樹脂成形とは?どんな種類があるのか?

樹脂(プラスチック)成形

初めましてこんにちは、ライターのたなかです。普段はとある製造メーカーにて設計業務に従事しており、副業ではWebライターとして活動しております。普段の業務では金属製品や電子部品を取り扱うことが多い私ですが、まれに樹脂製品を取り扱うことも。しかし、樹脂製品の知見があまり無いということもあり、「勉強も兼ねて樹脂成形に関する記事を作成してみよう」と思い立ちました。今回は樹脂成形の種類について代表的なものをご紹介します。

樹脂成形とはそもそも何か?

一般的に考えられている樹脂成形とは、プラスチックを加熱して溶かした後、金型に入れて冷やし固める作業のこと。樹脂成形の方法にはたくさんの種類がありますが、使用する材料や完成品の使用用途によって、最適な成形方法を選択することが重要です。

樹脂成形で使用する樹脂

樹脂成形で使用する樹脂は、「熱可塑性樹脂」と「熱硬化性樹脂」の2つに分類ができます。

熱可塑性樹脂

高温になるとチョコレートのように溶け出して、冷えると硬化する樹脂を熱可塑性樹脂といいます。以下は熱可塑性樹脂の一例です。
・ABS樹脂
・ポリエチレン
・ポリスチレン

熱硬化性樹脂

熱可塑性樹脂とは逆の性質を持つのが熱硬化性樹脂です。冷えた状態ではクッキーのように樹脂が柔らかいままですが、加熱することで硬化する特性を持っています。以下は熱硬化性樹脂の一例です。
・フェノール樹脂
・エポキシ樹脂
・シリコン樹脂

樹脂成形の種類

樹脂成形の方法には非常に多くの種類が存在しますが、本記事ではその一部をご紹介。

スクリュを使用して樹脂成形をする方法

(1)射出成形
射出成形は、樹脂成形の中で最もポピュラーな成形方法で知られています。熱で溶かした樹脂を金型内に入れ、圧入・冷却させて固める方法です。

・一度で複数個の成形品の製作が可能
・複雑な形状が成形可能

以上の性質から、射出成形は大量生産に向いている成形方法だといえるでしょう。私たちの身の回りにある日用品から自動車部品まで、幅広い分野で射出成形が採用されています。

(2)押出成形
押出成形とは、熱で溶かした樹脂をところてんのように押し出して成形する方法です。他の成形方法とは異なり、金型内で冷却させることはありません。押出口の形状によって、樹脂の形が決まりますがこの部分を「ダイ」と呼びます。押出成形では高い圧力を掛けて樹脂を成形するため、全ての部分が均一に成形されるわけではありません。あらかじめ変形することを考慮して、ダイの形を設計する必要があります。

(3)ブロー成形
ブロー成形とは溶かした樹脂の内側から空気を吹き込み、膨らませて成形する方法です。中空成形ともよばれています。ペットボトルのような、中身が空洞になっている容器を作成するには最適な成形方法といえるでしょう。

スクリュを使用しないで樹脂成形をする方法

(1)真空注型
真空注型は、真空状態でシリコンやプラスチックの型に樹脂を流し固める方法。樹脂は二液硬化性樹脂を採用することが多いです。これは、主剤と硬化剤を混ぜ合わせることにより化学反応が発生し、樹脂が硬化する性質を持っています。
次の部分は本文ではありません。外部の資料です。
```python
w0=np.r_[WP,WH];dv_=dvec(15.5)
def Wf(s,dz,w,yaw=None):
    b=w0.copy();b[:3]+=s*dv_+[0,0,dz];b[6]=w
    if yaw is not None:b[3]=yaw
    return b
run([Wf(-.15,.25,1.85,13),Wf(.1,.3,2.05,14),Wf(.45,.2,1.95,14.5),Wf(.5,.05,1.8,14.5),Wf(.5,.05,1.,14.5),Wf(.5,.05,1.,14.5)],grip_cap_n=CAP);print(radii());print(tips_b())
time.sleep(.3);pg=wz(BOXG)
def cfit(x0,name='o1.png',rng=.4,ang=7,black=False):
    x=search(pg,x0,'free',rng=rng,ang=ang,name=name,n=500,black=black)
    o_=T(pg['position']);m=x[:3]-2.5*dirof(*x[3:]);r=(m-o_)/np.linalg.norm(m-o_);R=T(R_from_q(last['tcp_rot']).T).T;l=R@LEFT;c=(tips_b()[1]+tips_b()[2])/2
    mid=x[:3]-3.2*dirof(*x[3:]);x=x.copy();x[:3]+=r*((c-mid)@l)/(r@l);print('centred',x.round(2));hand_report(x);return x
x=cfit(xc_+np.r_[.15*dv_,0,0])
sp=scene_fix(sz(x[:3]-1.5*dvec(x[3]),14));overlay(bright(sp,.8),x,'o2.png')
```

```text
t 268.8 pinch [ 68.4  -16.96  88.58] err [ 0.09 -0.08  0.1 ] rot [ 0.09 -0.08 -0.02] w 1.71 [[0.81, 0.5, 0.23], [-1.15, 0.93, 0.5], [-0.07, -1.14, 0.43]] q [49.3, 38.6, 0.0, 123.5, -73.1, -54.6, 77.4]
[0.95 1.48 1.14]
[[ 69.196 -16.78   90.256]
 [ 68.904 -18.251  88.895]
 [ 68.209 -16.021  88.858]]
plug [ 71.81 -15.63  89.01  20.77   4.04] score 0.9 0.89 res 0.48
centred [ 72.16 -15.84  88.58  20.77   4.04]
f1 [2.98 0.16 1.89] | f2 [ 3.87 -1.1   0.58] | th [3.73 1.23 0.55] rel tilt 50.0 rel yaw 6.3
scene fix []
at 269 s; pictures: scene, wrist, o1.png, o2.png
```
この2種類の液体を混ぜ合わせる時に気泡が入らないように、真空状態で注型が行われます。金型を使用する成形方法よりもコストを抑えられますが、樹脂の硬化までに時間が掛かるので注意が必要です。

(2)圧縮成形
圧縮成形とは、熱硬化性樹脂を使った古くからある樹脂成形方法です。樹脂を金型に流し込んだ後、高温になった金型が圧力をかけて樹脂を硬化させます。金型の構造が比較的単純であることから、コストを抑えて金型製作が可能。ただし、成形の過程でガスが発生するため、成形品にバリが付着しやすくなる傾向にあります。

おわりに

今回は樹脂成形の種類についてざっくりと解説を行いました。成形方法は非常に多くの種類があり、それぞれの製品用途によって使い分ける必要があります。次回は、今回ご紹介した成形方法についてもっと掘り下げて解説していく予定です。少しでもためになったら嬉しいです。